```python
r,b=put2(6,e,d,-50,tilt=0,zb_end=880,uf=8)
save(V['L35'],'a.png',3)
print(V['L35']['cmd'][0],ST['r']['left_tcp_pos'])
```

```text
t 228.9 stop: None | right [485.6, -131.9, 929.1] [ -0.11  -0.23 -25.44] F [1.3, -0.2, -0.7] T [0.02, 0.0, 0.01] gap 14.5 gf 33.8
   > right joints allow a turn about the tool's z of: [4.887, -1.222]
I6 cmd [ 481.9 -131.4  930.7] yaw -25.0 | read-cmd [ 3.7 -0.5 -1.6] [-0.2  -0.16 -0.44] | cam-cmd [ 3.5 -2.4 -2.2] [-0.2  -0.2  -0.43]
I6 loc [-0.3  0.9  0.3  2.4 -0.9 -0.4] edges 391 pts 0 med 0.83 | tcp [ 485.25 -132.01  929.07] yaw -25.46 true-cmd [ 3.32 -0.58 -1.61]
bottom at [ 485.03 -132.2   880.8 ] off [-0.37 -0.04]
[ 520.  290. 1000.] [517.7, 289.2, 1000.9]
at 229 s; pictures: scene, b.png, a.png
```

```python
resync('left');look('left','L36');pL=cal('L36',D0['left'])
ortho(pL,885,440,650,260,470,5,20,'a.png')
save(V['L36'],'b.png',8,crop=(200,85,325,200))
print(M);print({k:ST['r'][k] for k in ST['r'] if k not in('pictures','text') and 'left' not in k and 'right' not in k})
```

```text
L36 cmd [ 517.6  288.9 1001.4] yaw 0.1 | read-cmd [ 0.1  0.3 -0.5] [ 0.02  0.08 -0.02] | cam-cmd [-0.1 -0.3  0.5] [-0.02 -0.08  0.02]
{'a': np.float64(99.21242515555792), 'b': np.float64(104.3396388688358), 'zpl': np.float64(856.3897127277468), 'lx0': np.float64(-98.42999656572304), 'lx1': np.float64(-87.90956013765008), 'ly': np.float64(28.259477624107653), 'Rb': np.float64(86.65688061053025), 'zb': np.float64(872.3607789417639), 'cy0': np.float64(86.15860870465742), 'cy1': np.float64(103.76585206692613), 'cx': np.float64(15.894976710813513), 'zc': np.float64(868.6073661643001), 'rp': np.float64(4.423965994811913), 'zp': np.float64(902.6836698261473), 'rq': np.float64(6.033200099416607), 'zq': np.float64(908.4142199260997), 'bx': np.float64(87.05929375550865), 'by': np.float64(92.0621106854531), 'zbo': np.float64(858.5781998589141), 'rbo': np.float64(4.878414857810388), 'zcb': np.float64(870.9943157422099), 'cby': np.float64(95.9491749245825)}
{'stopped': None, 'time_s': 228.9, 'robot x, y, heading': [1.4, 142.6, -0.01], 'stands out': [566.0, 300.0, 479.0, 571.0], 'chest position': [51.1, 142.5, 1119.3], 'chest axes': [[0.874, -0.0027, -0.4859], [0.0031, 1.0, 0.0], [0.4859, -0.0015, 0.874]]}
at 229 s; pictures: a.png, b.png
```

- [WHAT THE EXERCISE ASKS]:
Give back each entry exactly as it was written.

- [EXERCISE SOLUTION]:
```python
r,b=put2(6,e,d,-50,tilt=0,zb_end=880,uf=8)
save(V['L35'],'a.png',3)
print(V['L35']['cmd'][0],ST['r']['left_tcp_pos'])
```

```text
t 228.9 stop: None | right [485.6, -131.9, 929.1] [ -0.11  -0.23 -25.44] F [1.3, -0.2, -0.7] T [0.02, 0.0, 0.01] gap 14.5 gf 33.8
   > right joints allow a turn about the tool's z of: [4.887, -1.222]
I6 cmd [ 481.9 -131.4  930.7] yaw -25.0 | read-cmd [ 3.7 -0.5 -1.6] [-0.2  -0.16 -0.44] | cam-cmd [ 3.5 -2.4 -2.2] [-0.2  -0.2  -0.43]
I6 loc [-0.3  0.9  0.3  2.4 -0.9 -0.4] edges 391 pts 0 med 0.83 | tcp [ 485.25 -132.01  929.07] yaw -25.46 true-cmd [ 3.32 -0.58 -1.61]
bottom at [ 485.03 -132.2   880.8 ] off [-0.37 -0.04]
[ 520.  290. 1000.] [517.7, 289.2, 1000.9]
at 229 s; pictures: scene, b.png, a.png
```

```python
resync('left');look('left','L36');pL=cal('L36',D0['left'])
ortho(pL,885,440,650,260,470,5,20,'a.png')
save(V['L36'],'b.png',8,crop=(200,85,325,200))
print(M);print({k:ST['r'][k] for k in ST['r'] if k not in('pictures','text') and 'left' not in k and 'right' not in k})
```

```text
L36 cmd [ 517.6  288.9 1001.4] yaw 0.1 | read-cmd [ 0.1  0.3 -0.5] [ 0.02  0.08 -0.02] | cam-cmd [-0.1 -0.3  0.5] [-0.02 -0.08  0.02]
{'a': np.float64(99.21242515555792), 'b': np.float64(104.3396388688358), 'zpl': np.float64(856.3897127277468), 'lx0': np.float64(-98.42999656572304), 'lx1': np.float64(-87.90956013765008), 'ly': np.float64(28.259477624107653), 'Rb': np.float64(86.65688061053025), 'zb': np.float64(872.3607789417639), 'cy0': np.float64(86.15860870465742), 'cy1': np.float64(103.76585206692613), 'cx': np.float64(15.894976710813513), 'zc': np.float64(868.6073661643001), 'rp': np.float64(4.423965994811913), 'zp': np.float64(902.6836698261473), 'rq': np.float64(6.033200099416607), 'zq': np.float64(908.4142199260997), 'bx': np.float64(87.05929375550865), 'by': np.float64(92.0621106854531), 'zbo': np.float64(858.5781998589141), 'rbo': np.float64(4.878414857810388), 'zcb': np.float64(870.9943157422099), 'cby': np.float64(95.9491749245825)}
{'stopped': None, 'time_s': 228.9, 'robot x, y, heading': [1.4, 142.6, -0.01], 'stands out': [566.0, 300.0, 479.0, 571.0], 'chest position': [51.1, 142.5, 1119.3], 'chest axes': [[0.874, -0.0027, -0.4859], [0.0031, 1.0, 0.0], [0.4859, -0.0015, 0.874]]}
at 229 s; pictures: a.png, b.png
```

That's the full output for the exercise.